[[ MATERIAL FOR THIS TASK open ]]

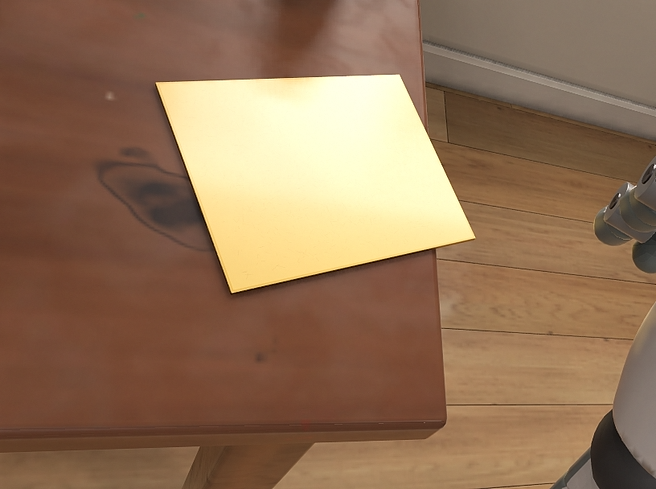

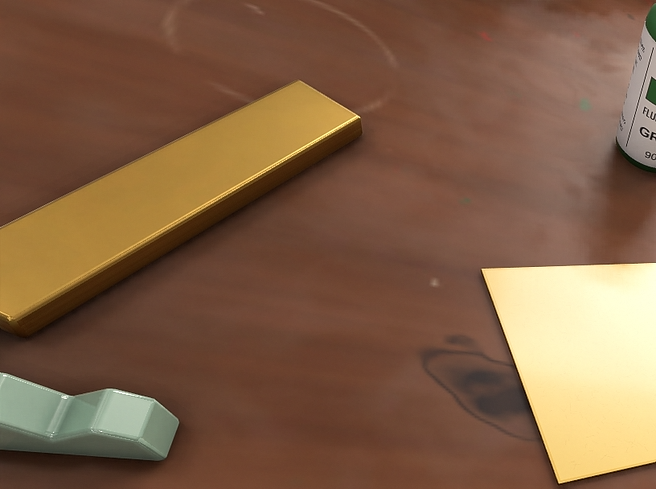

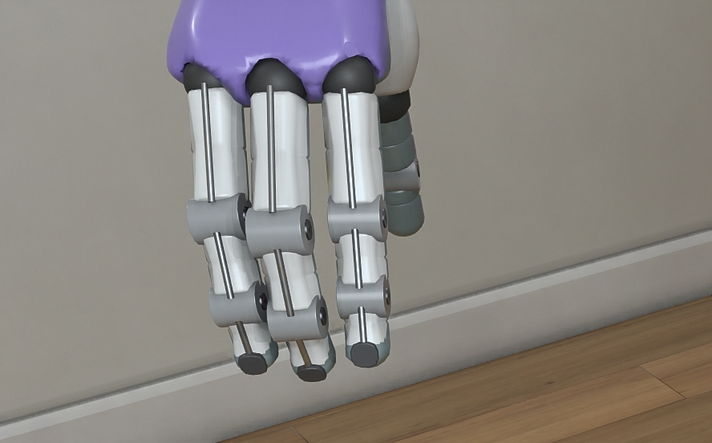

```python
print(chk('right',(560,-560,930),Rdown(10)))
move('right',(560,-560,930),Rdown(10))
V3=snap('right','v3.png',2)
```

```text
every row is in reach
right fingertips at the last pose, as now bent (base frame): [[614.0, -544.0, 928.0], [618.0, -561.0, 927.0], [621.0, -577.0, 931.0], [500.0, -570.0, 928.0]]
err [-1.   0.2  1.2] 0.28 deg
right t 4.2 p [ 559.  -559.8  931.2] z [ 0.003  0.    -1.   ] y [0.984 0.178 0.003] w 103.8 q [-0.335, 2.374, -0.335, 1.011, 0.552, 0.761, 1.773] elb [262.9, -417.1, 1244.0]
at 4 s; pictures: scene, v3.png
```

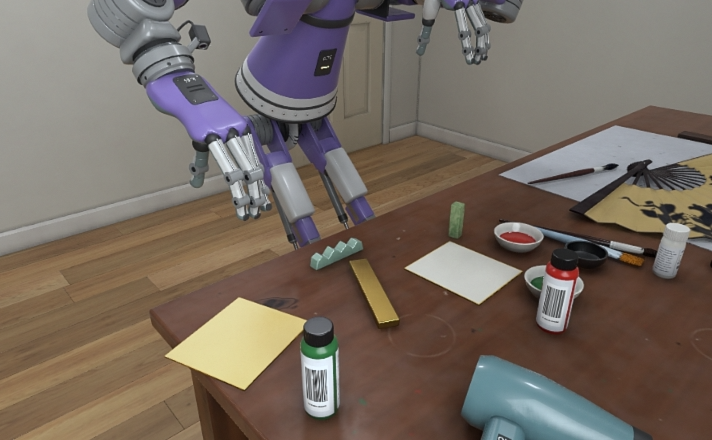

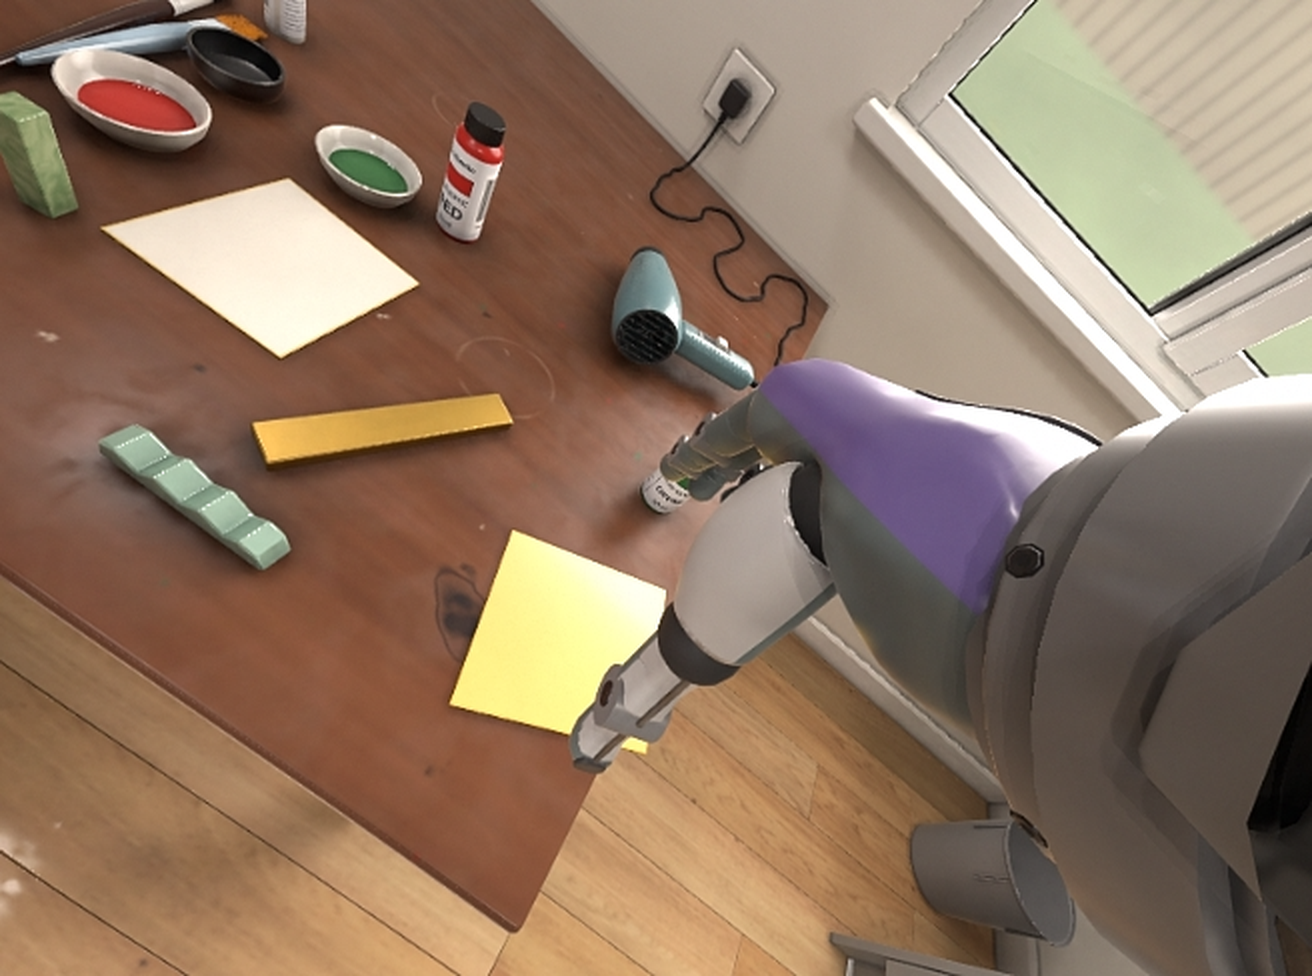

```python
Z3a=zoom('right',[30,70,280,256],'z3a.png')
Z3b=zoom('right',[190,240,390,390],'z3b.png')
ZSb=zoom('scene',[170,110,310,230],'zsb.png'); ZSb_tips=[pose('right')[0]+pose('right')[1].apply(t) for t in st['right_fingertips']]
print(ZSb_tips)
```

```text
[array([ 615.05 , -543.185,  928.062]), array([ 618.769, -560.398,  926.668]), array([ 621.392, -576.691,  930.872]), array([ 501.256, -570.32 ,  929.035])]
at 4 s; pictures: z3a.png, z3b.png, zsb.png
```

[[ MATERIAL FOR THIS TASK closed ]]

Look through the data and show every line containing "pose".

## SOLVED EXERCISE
right fingertips at the last pose, as now bent (base frame): [[614.0, -544.0, 928.0], [618.0, -561.0, 927.0], [621.0, -577.0, 931.0], [500.0, -570.0, 928.0]]
ZSb=zoom('scene',[170,110,310,230],'zsb.png'); ZSb_tips=[pose('right')[0]+pose('right')[1].apply(t) for t in st['right_fingertips']]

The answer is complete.